There is no adopted text, but the following are suggested textbooks:

*Combinatorics: Topics, Techniques, Algorithms*, by Cameron, 1995.*A Course in Combinatorics*, by van Lint and Wilson, 2001.*Enumerative Combinatorics*, by Stanley, Volume I (2011) and Volume II (2001).

The topics of the PhD Exam vary based upon what was covered during the most recent offering of MAD 6206/6207, and it is therefore highly recommended that students preparing for the test meet with the most recent instructor of MAD 6206/6207. At a minimum, students should demonstrate mastery of the undergraduate sequence MAD 4203/4204, which uses the text A Walk Through Combinatorics by Bona, 2011.

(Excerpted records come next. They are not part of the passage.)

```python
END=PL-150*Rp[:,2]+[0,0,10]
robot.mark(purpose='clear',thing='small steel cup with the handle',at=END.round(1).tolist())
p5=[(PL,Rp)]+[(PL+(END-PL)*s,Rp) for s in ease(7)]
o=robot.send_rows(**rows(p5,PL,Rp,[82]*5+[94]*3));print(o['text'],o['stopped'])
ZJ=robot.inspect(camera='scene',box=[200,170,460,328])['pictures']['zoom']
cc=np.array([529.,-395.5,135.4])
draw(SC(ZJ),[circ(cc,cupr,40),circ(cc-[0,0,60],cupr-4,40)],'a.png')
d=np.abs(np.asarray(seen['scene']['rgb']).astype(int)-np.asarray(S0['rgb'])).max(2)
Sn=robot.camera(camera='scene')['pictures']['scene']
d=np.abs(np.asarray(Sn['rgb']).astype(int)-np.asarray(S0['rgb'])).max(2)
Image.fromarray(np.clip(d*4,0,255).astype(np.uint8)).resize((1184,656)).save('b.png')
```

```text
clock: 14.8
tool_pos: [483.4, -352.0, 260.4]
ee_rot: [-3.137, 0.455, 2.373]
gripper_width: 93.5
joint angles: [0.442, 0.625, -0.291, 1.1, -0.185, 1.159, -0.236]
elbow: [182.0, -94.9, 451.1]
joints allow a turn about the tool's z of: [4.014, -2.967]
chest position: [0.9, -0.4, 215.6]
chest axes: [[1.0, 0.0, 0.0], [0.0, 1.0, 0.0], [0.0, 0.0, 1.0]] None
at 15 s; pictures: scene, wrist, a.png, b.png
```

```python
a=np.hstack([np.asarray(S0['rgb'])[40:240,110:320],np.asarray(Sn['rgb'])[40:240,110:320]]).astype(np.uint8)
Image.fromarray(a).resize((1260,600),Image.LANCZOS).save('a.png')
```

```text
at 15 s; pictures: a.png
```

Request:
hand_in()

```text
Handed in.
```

The topics are roughly divided into five parts:

- Enumerative combinatorics: generating functions, the binomial theorem, inclusion-exclusion, enumeration under group action.
- Graph theory: connectivity, trees, matchings, coloring, planarity, Euler’s theorem, Ramsey’s theorem.
- Order theory: posets, Dilworth’s theorem, lattice theory, Moebius inversion.
- Extremal combinatorics: intersecting families, Sperner’s theorem, the de Bruijn-Erdos theorem, the probabilistic method (as applied to extremal combinatorics).
- Designs: Latin squares, Steiner triple systems, projective planes and finite geometries, block designs, error-correcting codes.
- Combinatorial algorithms: bubblesort, quicksort, shortest paths, P, NP.